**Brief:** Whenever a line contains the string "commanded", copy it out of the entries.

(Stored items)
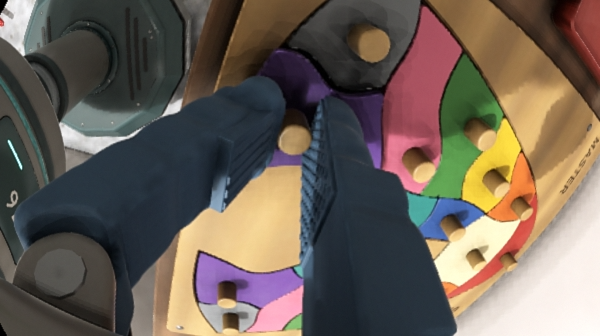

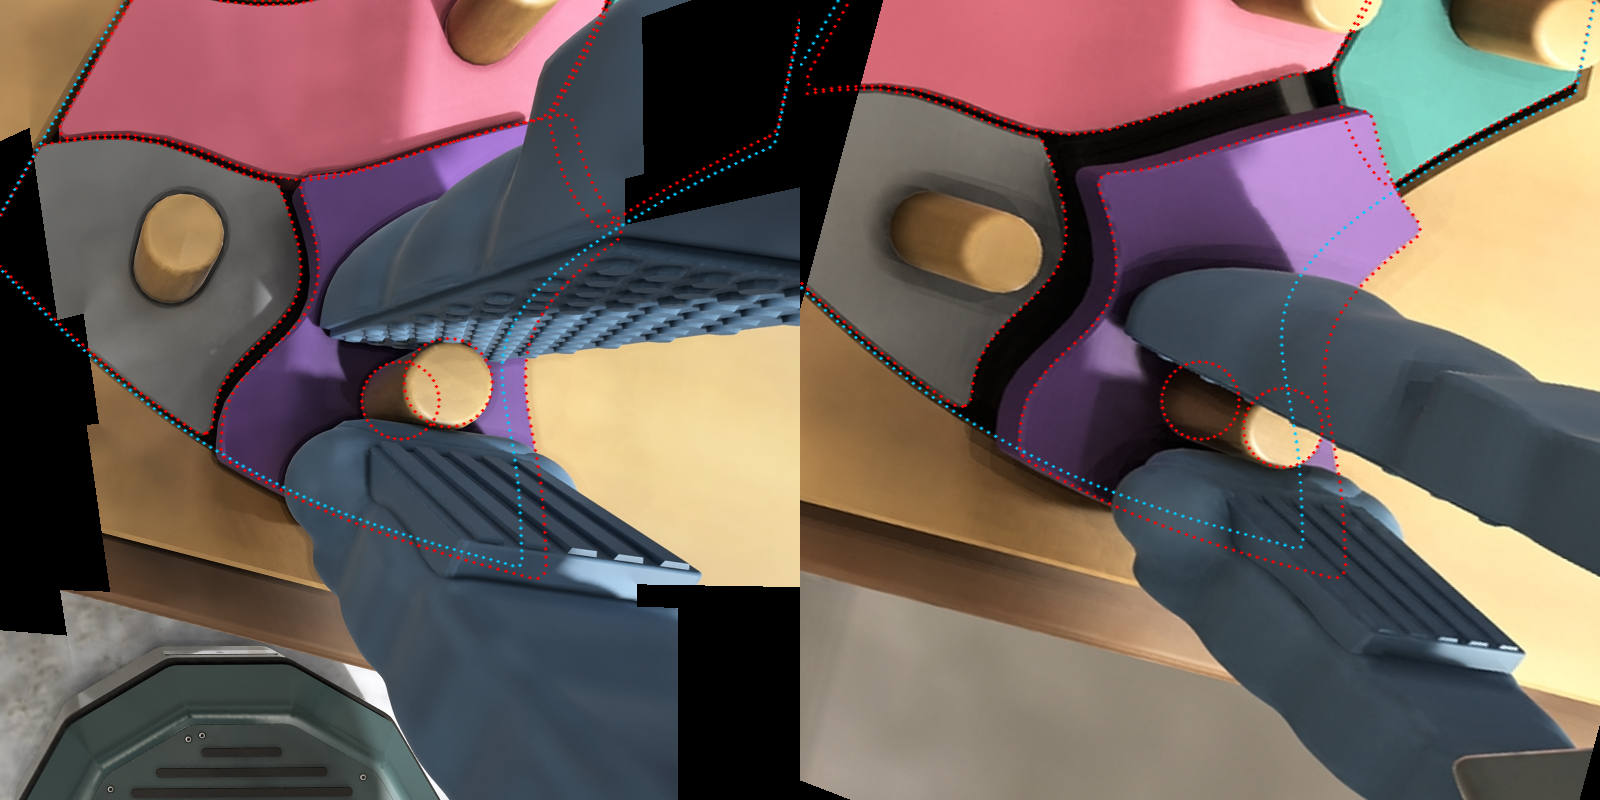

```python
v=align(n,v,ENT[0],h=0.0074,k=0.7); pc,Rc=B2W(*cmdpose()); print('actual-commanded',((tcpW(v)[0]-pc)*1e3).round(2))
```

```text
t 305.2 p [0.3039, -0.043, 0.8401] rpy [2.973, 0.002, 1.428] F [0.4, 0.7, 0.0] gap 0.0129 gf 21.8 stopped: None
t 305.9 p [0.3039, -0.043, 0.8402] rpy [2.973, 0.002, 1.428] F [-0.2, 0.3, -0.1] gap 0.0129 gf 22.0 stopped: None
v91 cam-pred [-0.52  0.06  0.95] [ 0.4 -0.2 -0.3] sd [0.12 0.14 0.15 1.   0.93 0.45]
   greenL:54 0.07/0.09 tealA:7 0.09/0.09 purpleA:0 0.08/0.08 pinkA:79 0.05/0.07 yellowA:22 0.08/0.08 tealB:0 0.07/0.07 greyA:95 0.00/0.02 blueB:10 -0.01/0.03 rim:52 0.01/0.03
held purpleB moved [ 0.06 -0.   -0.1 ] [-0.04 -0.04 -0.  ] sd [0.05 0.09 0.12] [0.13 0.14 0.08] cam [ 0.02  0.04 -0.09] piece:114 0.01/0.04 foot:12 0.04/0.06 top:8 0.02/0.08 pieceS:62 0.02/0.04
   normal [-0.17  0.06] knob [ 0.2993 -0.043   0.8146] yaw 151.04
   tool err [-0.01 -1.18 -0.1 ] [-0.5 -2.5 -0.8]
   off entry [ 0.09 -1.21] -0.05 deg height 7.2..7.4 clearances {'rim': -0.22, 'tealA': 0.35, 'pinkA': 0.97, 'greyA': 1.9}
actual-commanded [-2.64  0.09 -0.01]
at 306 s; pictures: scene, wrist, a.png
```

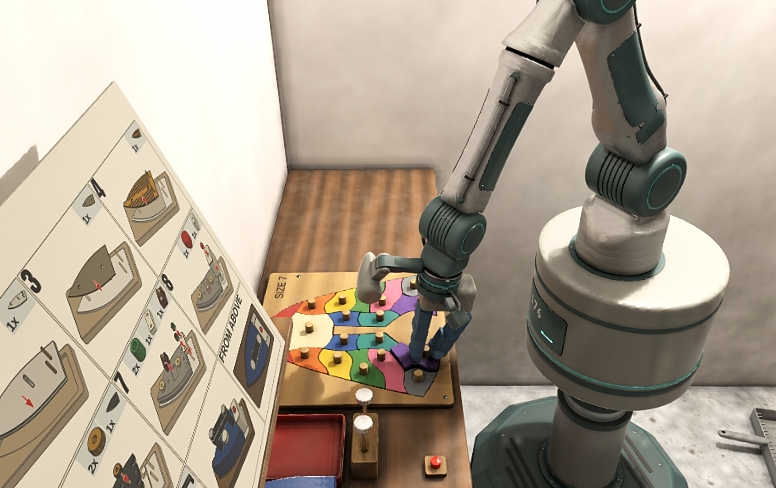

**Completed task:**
v=align(n,v,ENT[0],h=0.0074,k=0.7); pc,Rc=B2W(*cmdpose()); print('actual-commanded',((tcpW(v)[0]-pc)*1e3).round(2))
actual-commanded [-2.64  0.09 -0.01]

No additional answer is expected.